After seeing only a few select people for so long, I admit it took some time and encouragement to warm up to the idea of being in a public communal space again. But in the end, thankfully, we decided to go. Along with a strange and enjoyable film, we also discovered a niche event filled with an IRL community of weird movie aficionados adjacent in many ways to Joe Bob’s Mutant Fam. 

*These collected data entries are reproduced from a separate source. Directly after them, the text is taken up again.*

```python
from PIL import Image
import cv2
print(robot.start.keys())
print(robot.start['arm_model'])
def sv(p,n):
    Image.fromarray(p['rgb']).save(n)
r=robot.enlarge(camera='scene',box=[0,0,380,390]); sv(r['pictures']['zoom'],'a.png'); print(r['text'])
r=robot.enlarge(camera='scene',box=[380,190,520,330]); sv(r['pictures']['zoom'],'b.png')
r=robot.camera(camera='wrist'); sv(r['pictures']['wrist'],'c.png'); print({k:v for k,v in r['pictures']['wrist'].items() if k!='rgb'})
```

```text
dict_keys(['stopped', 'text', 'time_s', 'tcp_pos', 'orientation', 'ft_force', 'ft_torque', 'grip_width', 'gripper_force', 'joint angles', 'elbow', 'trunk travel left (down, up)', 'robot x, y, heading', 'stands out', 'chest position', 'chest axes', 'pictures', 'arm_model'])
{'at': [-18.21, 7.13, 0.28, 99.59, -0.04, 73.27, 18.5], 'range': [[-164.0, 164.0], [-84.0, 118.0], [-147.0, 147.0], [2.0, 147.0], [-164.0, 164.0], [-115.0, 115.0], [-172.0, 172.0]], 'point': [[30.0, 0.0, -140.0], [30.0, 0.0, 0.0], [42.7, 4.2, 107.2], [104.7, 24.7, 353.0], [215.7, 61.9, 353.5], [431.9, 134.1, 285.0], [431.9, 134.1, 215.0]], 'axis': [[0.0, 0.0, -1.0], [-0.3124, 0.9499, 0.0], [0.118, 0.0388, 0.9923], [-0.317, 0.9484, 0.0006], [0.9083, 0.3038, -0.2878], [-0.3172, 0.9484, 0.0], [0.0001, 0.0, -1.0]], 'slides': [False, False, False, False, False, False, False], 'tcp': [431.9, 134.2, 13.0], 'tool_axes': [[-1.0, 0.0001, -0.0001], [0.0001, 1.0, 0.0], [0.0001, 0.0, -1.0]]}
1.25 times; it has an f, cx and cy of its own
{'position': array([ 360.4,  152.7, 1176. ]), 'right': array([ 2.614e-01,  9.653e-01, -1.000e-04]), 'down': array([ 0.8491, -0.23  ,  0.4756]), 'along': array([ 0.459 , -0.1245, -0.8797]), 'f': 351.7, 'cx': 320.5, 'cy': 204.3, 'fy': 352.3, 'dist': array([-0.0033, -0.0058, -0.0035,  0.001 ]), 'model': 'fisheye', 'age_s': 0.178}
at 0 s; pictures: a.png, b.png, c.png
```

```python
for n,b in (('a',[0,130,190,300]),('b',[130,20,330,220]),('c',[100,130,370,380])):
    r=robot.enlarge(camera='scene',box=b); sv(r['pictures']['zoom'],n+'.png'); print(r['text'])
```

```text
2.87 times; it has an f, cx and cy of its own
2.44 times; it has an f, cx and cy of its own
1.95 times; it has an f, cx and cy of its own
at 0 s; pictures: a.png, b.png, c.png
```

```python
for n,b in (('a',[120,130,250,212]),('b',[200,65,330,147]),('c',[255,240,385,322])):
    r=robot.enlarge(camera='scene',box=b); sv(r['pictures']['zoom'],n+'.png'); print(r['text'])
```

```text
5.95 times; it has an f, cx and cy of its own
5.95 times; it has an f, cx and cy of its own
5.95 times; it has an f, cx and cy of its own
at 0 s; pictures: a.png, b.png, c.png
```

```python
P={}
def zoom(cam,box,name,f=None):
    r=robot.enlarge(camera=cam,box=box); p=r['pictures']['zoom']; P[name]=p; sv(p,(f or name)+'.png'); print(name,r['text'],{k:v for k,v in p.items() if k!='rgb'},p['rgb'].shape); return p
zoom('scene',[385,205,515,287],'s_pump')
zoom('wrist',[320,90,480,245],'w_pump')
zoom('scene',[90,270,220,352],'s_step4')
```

Nestled into Toronto’s Junction neighbourhood, the movie was held in a unique and cozy cyberpunk-themed bar known as See-Scape. Past the unassuming exterior, we entered to find a whole other world within. As Joe Bob Briggs has said, science-fiction – particularly the classics – and horror tended to go hand in hand. The cool and quirky See-Scape blends genres in both its aesthetic and purpose: the main floor has good food and drinks alongside board and video games, while the upper level features a patio, second bar, and versatile space that is intermittently a stage/dance floor as well as a theatre of the absurd.

This is, fittingly, where Killer B Cinema, a recurring film event running the first Friday of every month, resides. The B films selected, restored, subtitled, and shown by Lizzie Violet and Zoltan Du Lac run the gamut between strange international versions of familiar films like Cellat! (Turkish Death-Wish), Aysecik in the Land of the Magic Dwarves (AKA the Turkish Wizard of Oz), Pape Gudia (a Bollywood reinvention of Chucky), a North Korean propaganda film Hong Kil-dong, the vintage sci-fi spectacle Earth Vs. The Flying Saucers, and first for us, the strangely spliced and endlessly entertaining Filipino film Zuma. And then in October, 2023, we were treated to a classic: Eugenio Martin’s Horror Express.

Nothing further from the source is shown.